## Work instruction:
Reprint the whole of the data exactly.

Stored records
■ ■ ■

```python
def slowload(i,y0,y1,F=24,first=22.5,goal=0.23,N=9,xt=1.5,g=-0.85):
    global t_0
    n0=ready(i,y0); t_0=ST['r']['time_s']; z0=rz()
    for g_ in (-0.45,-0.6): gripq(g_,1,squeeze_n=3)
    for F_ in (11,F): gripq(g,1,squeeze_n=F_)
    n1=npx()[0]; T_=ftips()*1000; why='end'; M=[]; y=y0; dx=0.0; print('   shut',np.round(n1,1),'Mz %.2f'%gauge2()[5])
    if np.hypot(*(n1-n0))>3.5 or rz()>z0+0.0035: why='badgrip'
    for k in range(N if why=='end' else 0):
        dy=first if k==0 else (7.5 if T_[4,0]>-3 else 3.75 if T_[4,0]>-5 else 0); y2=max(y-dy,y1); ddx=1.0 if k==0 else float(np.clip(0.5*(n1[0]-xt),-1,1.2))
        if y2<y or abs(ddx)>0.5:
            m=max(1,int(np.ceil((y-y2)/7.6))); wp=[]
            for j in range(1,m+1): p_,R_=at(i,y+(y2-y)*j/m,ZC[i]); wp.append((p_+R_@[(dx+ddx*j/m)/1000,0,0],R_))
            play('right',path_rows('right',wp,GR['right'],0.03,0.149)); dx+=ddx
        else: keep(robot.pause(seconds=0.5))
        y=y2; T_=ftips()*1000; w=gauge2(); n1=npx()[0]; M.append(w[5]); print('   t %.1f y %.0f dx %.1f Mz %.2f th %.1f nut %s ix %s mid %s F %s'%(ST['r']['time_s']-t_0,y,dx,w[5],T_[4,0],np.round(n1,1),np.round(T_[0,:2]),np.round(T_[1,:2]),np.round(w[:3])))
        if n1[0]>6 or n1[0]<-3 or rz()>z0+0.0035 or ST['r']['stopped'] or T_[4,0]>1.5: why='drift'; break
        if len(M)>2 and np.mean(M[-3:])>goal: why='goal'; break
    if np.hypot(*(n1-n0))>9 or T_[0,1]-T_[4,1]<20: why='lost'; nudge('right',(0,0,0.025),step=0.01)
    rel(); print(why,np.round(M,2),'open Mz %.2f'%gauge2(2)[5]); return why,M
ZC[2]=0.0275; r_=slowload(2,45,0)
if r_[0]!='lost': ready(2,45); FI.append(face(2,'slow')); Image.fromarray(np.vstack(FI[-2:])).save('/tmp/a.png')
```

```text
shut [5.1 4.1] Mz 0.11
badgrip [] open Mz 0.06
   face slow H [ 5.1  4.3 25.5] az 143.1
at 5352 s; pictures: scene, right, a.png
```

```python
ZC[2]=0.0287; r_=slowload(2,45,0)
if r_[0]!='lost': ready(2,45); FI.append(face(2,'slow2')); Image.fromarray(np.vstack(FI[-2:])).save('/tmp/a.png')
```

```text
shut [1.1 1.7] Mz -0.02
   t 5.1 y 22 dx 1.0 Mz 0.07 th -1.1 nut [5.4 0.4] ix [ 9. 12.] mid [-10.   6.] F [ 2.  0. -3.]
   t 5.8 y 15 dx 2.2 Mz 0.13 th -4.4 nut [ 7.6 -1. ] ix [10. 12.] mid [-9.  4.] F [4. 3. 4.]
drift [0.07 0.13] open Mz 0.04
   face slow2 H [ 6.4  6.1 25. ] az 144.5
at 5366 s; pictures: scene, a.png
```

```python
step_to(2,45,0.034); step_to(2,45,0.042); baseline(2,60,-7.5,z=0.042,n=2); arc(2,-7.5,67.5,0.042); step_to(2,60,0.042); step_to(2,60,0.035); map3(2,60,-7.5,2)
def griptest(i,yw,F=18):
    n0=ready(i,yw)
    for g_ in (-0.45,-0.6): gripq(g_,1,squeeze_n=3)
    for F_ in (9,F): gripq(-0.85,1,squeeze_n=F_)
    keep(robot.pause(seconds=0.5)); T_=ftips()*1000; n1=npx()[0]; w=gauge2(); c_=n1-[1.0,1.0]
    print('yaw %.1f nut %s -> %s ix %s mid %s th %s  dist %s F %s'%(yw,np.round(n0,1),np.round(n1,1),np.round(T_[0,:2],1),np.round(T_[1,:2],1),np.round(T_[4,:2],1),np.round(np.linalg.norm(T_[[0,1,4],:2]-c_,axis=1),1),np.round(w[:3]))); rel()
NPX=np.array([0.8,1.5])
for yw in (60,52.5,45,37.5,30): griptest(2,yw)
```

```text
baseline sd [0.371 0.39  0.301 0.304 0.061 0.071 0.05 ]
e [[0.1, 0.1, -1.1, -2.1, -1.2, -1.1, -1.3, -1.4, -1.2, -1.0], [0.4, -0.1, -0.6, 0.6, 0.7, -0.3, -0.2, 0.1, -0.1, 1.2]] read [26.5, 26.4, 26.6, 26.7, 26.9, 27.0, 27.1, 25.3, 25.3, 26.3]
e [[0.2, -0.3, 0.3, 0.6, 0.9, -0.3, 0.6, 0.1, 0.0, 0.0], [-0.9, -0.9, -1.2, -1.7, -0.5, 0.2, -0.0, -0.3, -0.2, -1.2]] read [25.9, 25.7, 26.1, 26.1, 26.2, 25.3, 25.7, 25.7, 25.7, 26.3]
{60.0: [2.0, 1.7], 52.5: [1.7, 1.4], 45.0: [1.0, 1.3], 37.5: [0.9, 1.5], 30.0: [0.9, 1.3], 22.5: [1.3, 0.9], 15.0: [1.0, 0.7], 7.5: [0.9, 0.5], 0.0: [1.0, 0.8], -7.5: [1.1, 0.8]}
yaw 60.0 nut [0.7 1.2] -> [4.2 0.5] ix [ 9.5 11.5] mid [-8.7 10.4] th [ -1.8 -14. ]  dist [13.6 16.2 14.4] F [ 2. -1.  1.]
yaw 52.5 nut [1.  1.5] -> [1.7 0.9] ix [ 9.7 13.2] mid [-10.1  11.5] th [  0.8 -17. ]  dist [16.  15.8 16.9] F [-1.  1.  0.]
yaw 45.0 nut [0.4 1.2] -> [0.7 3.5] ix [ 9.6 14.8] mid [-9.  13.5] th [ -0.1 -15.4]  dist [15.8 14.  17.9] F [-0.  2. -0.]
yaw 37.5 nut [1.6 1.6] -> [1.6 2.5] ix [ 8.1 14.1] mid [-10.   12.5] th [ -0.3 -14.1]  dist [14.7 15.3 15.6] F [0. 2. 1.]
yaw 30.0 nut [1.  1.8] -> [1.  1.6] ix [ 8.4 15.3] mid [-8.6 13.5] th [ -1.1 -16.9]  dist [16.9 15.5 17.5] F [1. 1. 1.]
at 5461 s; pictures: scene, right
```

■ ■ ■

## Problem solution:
```python
def slowload(i,y0,y1,F=24,first=22.5,goal=0.23,N=9,xt=1.5,g=-0.85):
    global t_0
    n0=ready(i,y0); t_0=ST['r']['time_s']; z0=rz()
    for g_ in (-0.45,-0.6): gripq(g_,1,squeeze_n=3)
    for F_ in (11,F): gripq(g,1,squeeze_n=F_)
    n1=npx()[0]; T_=ftips()*1000; why='end'; M=[]; y=y0; dx=0.0; print('   shut',np.round(n1,1),'Mz %.2f'%gauge2()[5])
    if np.hypot(*(n1-n0))>3.5 or rz()>z0+0.0035: why='badgrip'
    for k in range(N if why=='end' else 0):
        dy=first if k==0 else (7.5 if T_[4,0]>-3 else 3.75 if T_[4,0]>-5 else 0); y2=max(y-dy,y1); ddx=1.0 if k==0 else float(np.clip(0.5*(n1[0]-xt),-1,1.2))
        if y2<y or abs(ddx)>0.5:
            m=max(1,int(np.ceil((y-y2)/7.6))); wp=[]
            for j in range(1,m+1): p_,R_=at(i,y+(y2-y)*j/m,ZC[i]); wp.append((p_+R_@[(dx+ddx*j/m)/1000,0,0],R_))
            play('right',path_rows('right',wp,GR['right'],0.03,0.149)); dx+=ddx
        else: keep(robot.pause(seconds=0.5))
        y=y2; T_=ftips()*1000; w=gauge2(); n1=npx()[0]; M.append(w[5]); print('   t %.1f y %.0f dx %.1f Mz %.2f th %.1f nut %s ix %s mid %s F %s'%(ST['r']['time_s']-t_0,y,dx,w[5],T_[4,0],np.round(n1,1),np.round(T_[0,:2]),np.round(T_[1,:2]),np.round(w[:3])))
        if n1[0]>6 or n1[0]<-3 or rz()>z0+0.0035 or ST['r']['stopped'] or T_[4,0]>1.5: why='drift'; break
        if len(M)>2 and np.mean(M[-3:])>goal: why='goal'; break
    if np.hypot(*(n1-n0))>9 or T_[0,1]-T_[4,1]<20: why='lost'; nudge('right',(0,0,0.025),step=0.01)
    rel(); print(why,np.round(M,2),'open Mz %.2f'%gauge2(2)[5]); return why,M
ZC[2]=0.0275; r_=slowload(2,45,0)
if r_[0]!='lost': ready(2,45); FI.append(face(2,'slow')); Image.fromarray(np.vstack(FI[-2:])).save('/tmp/a.png')
```

```text
shut [5.1 4.1] Mz 0.11
badgrip [] open Mz 0.06
   face slow H [ 5.1  4.3 25.5] az 143.1
at 5352 s; pictures: scene, right, a.png
```

```python
ZC[2]=0.0287; r_=slowload(2,45,0)
if r_[0]!='lost': ready(2,45); FI.append(face(2,'slow2')); Image.fromarray(np.vstack(FI[-2:])).save('/tmp/a.png')
```

```text
shut [1.1 1.7] Mz -0.02
   t 5.1 y 22 dx 1.0 Mz 0.07 th -1.1 nut [5.4 0.4] ix [ 9. 12.] mid [-10.   6.] F [ 2.  0. -3.]
   t 5.8 y 15 dx 2.2 Mz 0.13 th -4.4 nut [ 7.6 -1. ] ix [10. 12.] mid [-9.  4.] F [4. 3. 4.]
drift [0.07 0.13] open Mz 0.04
   face slow2 H [ 6.4  6.1 25. ] az 144.5
at 5366 s; pictures: scene, a.png
```

```python
step_to(2,45,0.034); step_to(2,45,0.042); baseline(2,60,-7.5,z=0.042,n=2); arc(2,-7.5,67.5,0.042); step_to(2,60,0.042); step_to(2,60,0.035); map3(2,60,-7.5,2)
def griptest(i,yw,F=18):
    n0=ready(i,yw)
    for g_ in (-0.45,-0.6): gripq(g_,1,squeeze_n=3)
    for F_ in (9,F): gripq(-0.85,1,squeeze_n=F_)
    keep(robot.pause(seconds=0.5)); T_=ftips()*1000; n1=npx()[0]; w=gauge2(); c_=n1-[1.0,1.0]
    print('yaw %.1f nut %s -> %s ix %s mid %s th %s  dist %s F %s'%(yw,np.round(n0,1),np.round(n1,1),np.round(T_[0,:2],1),np.round(T_[1,:2],1),np.round(T_[4,:2],1),np.round(np.linalg.norm(T_[[0,1,4],:2]-c_,axis=1),1),np.round(w[:3]))); rel()
NPX=np.array([0.8,1.5])
for yw in (60,52.5,45,37.5,30): griptest(2,yw)
```

```text
baseline sd [0.371 0.39  0.301 0.304 0.061 0.071 0.05 ]
e [[0.1, 0.1, -1.1, -2.1, -1.2, -1.1, -1.3, -1.4, -1.2, -1.0], [0.4, -0.1, -0.6, 0.6, 0.7, -0.3, -0.2, 0.1, -0.1, 1.2]] read [26.5, 26.4, 26.6, 26.7, 26.9, 27.0, 27.1, 25.3, 25.3, 26.3]
e [[0.2, -0.3, 0.3, 0.6, 0.9, -0.3, 0.6, 0.1, 0.0, 0.0], [-0.9, -0.9, -1.2, -1.7, -0.5, 0.2, -0.0, -0.3, -0.2, -1.2]] read [25.9, 25.7, 26.1, 26.1, 26.2, 25.3, 25.7, 25.7, 25.7, 26.3]
{60.0: [2.0, 1.7], 52.5: [1.7, 1.4], 45.0: [1.0, 1.3], 37.5: [0.9, 1.5], 30.0: [0.9, 1.3], 22.5: [1.3, 0.9], 15.0: [1.0, 0.7], 7.5: [0.9, 0.5], 0.0: [1.0, 0.8], -7.5: [1.1, 0.8]}
yaw 60.0 nut [0.7 1.2] -> [4.2 0.5] ix [ 9.5 11.5] mid [-8.7 10.4] th [ -1.8 -14. ]  dist [13.6 16.2 14.4] F [ 2. -1.  1.]
yaw 52.5 nut [1.  1.5] -> [1.7 0.9] ix [ 9.7 13.2] mid [-10.1  11.5] th [  0.8 -17. ]  dist [16.  15.8 16.9] F [-1.  1.  0.]
yaw 45.0 nut [0.4 1.2] -> [0.7 3.5] ix [ 9.6 14.8] mid [-9.  13.5] th [ -0.1 -15.4]  dist [15.8 14.  17.9] F [-0.  2. -0.]
yaw 37.5 nut [1.6 1.6] -> [1.6 2.5] ix [ 8.1 14.1] mid [-10.   12.5] th [ -0.3 -14.1]  dist [14.7 15.3 15.6] F [0. 2. 1.]
yaw 30.0 nut [1.  1.8] -> [1.  1.6] ix [ 8.4 15.3] mid [-8.6 13.5] th [ -1.1 -16.9]  dist [16.9 15.5 17.5] F [1. 1. 1.]
at 5461 s; pictures: scene, right
```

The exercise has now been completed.